Niall's glance followed the direction his brother indicated. "A score of men trying to hide," he confirmed. "And I'm sure to be able to put a name to them: Men of Somarled. Trying to get some of our cattle, to be sure." He slammed his fist on the battlement. "Those freckled bastards will never give peace. Yet, we can fight them the traditional way. No need for those fancy tricks you learned in France."

"Niall, please, must we have this discussion again? Those are no fancy tricks. If our people are to gain a prominent position in the wars to come, we'll have to adapt new ways of warfare."

Niall shrugged. "None here at the westcoast does it."

"Not yet. But they will. Cinaed macEoghain told me Somarled's son Ranald has been to court recently."

"A travelling bard's gossip."

"More than gossip. Cinaed said Ranald spoke with Roderic de Sinclaire before the latter was called off to fight at the border of Caithness. If Somarled's son has the ear of someone at court ...."

Niall's eyes went wide. "What is Somarled up to?"

"I don't know, but Somarled has had dealings with King Malcolm before." Alastair put a hand on his brother's shoulder. "Believe me, I didn't advise you to use the gold our father got from the Irish on building a stone tower, or sending me to France, without reason."

"No, you didn't," Niall said in a low voice. "I should remember that."

"What are we going to do about the men out there? There will be no fog this night, the air is not wet enough."

"I see you haven't lost your senses in the stink of those French towns," Niall said. "Fog or no fog, we'll take the men from Talla Dearg, surround those bandits in the shelter of darkness, and finish them off before they can do any harm."

"Finish them off. That sounds a cruel solution." Alastair let his hand sink, resting it on the battlement instead.

Two pairs of green eyes locked, but it was Niall who lowered his gaze. "Well, what would you do? Invite them to our evening meal?"

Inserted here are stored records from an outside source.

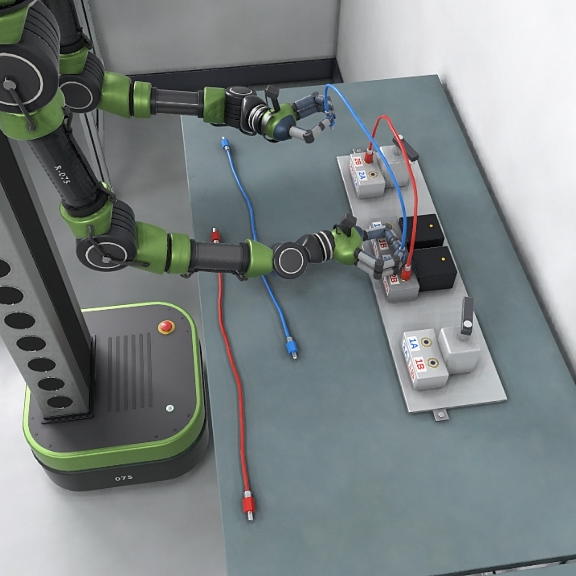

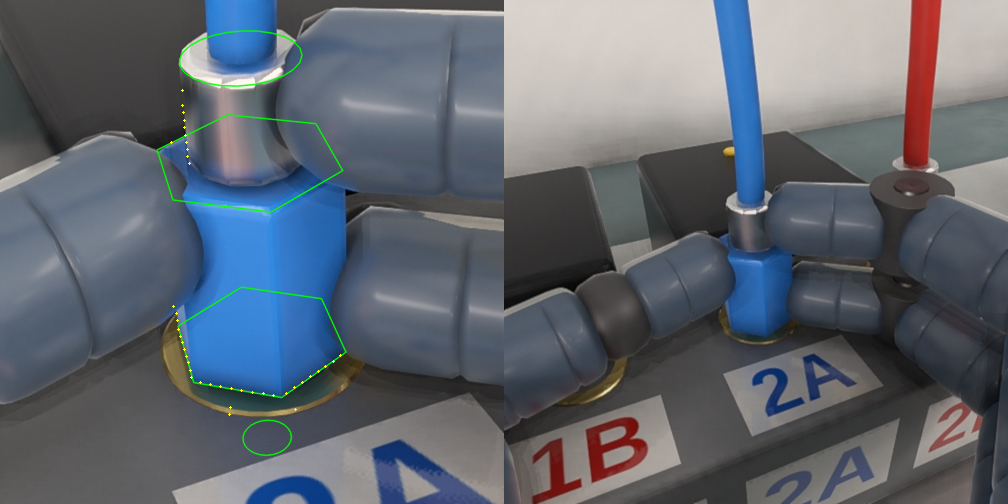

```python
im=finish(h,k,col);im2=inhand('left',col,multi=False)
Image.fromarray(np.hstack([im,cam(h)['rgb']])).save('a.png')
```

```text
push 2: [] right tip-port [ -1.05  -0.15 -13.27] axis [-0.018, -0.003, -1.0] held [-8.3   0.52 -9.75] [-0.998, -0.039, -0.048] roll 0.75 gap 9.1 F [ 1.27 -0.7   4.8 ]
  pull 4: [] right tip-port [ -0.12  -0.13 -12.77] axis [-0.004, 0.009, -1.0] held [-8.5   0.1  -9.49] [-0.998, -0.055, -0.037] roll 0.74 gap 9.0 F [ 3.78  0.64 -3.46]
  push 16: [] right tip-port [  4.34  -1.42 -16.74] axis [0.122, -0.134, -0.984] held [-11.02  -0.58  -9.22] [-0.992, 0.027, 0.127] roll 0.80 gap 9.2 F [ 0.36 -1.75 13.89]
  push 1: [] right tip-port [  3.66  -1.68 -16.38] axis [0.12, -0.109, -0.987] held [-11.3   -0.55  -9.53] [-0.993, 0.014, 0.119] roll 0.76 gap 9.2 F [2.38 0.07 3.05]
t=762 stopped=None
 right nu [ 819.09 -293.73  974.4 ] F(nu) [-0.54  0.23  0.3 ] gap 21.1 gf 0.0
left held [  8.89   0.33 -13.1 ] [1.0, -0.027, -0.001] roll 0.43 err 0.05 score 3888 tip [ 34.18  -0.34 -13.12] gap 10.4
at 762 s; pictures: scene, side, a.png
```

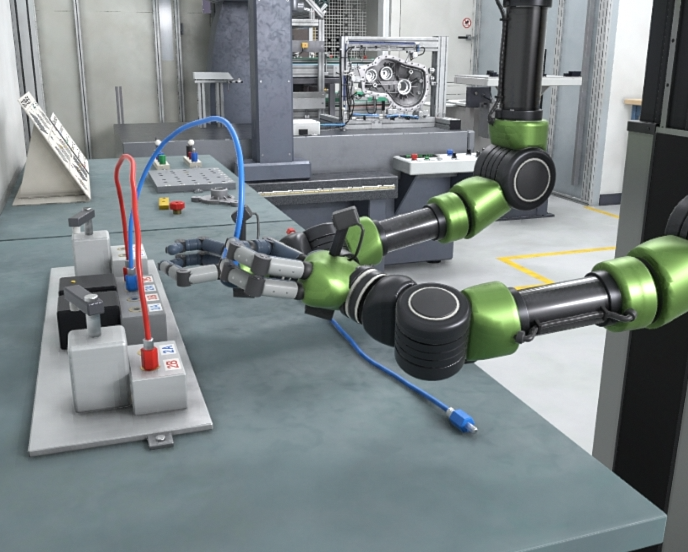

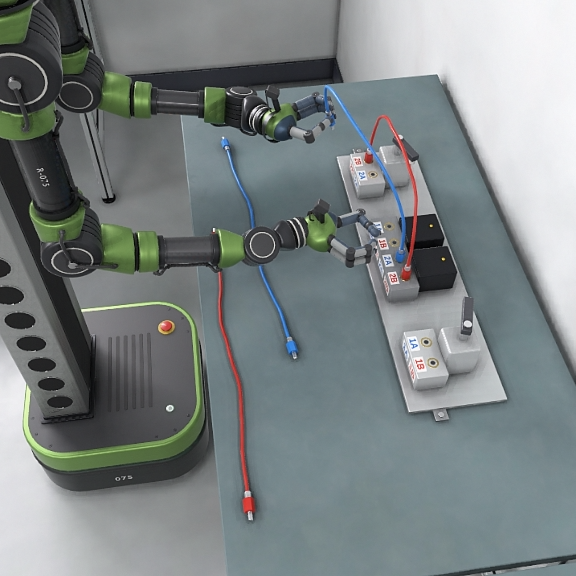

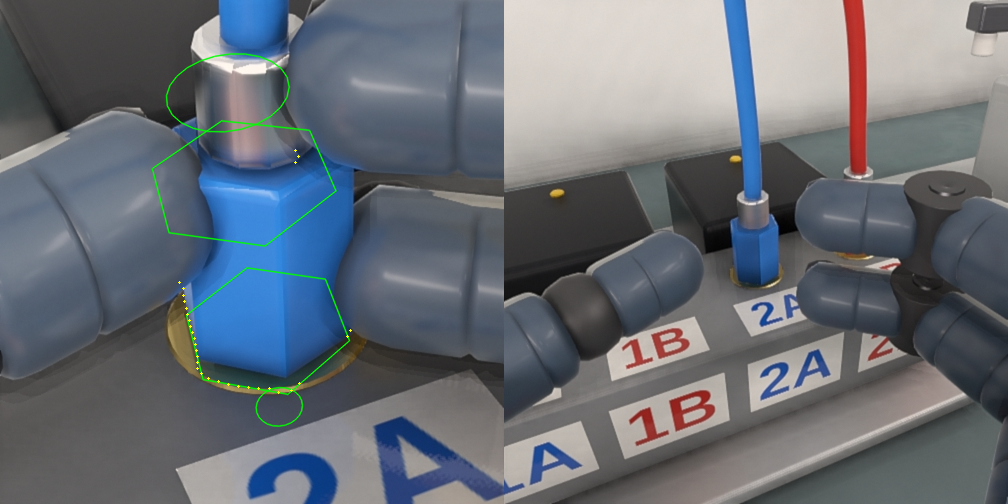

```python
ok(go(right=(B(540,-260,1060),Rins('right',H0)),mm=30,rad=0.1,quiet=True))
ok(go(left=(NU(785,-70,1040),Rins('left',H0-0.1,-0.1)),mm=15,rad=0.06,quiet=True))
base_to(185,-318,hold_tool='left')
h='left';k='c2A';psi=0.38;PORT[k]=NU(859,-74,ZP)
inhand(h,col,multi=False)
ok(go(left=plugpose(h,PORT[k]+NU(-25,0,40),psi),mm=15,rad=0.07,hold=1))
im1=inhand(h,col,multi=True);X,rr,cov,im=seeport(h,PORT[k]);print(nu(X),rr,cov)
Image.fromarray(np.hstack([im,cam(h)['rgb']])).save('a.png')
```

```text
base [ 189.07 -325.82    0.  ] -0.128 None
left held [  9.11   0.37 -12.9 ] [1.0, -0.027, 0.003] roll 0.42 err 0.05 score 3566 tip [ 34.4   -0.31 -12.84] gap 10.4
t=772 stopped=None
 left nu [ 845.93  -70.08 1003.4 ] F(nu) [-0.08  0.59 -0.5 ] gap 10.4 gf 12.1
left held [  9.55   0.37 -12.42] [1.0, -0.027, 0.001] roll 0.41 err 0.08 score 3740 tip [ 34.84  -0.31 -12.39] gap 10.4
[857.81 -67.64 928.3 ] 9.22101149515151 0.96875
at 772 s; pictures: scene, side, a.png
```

"Of course not. But corpses are of no use to us. Hostages are, though. We could recover those cattle Somarled's men stole last spring, and make them pay weregild for the three wounded men." Alastair gazed out into the evening sky, where a pale moon appeared between the clouds. "Killing Somarled's men would only lead to a blood-feud and more raiding parties, and that never ends. We can ill afford to lose men to such folly."

Niall sheathed his dagger, only now aware he had been playing with it, and put his hand on Alastair's shoulder in turn. "You may be right. Let's go inside."

Gabriele C. said...

Argh, what is the matter with Blogger again. I need to make a second post for my first to show up. I thought they killed that bug. :(

Bernita said...

Yes, there's smell in there, which lingers in the breeze that whips their hair - but you know what I like the best? Niall sheathing his dagger only then aware he had been playing with it.
That is a very good touch.

Gabriele C. said...

Thanks Bernita. Those are the moments I like my muse, when he comes up with cool little ideas like that. :)

The brothers are very different and there's a lot of tension, but both would go any length to save the other.

Yes, there's the sea breeze and what it means for Alastair, there's the characters' ability to tell by the smell of the air if there'll be fog (a skill pretty much lost today, except with some peasants), and there's Niall' prejudice that towns stink.

Bonnie Calhoun said...

Good piece Gabriel...but no descriptions that are helpful for the Vietnam war! LOL!

Bernita said...

Indeed, Gabriele, should have mentioned them - just got carried away in my delight at the natural detail with the dagger.

Smell > weather> survival.
Smell may be one component of an automatic computation of approaching weather( temperature/clouds) but is often described as smell ( air smells like snow, for example.)Realism tool/authentic to any time prior weathermen on radio/TV.

Smell as a character/attitude clue.
Have used that one myself - woman referrs to having seen some "sneaking,stinking foreigners" and is dismissed because our hero assumes she's just exhibiting regional prejudice, that a " stinking foreigner" is anyone from north of the Wall or south of the Downs.

Even today, people in small towns may describe incomers as "from away."
These prejudices still exist.

Sam said...

Nice excerpt Gabriele! And a good example of using all the senses!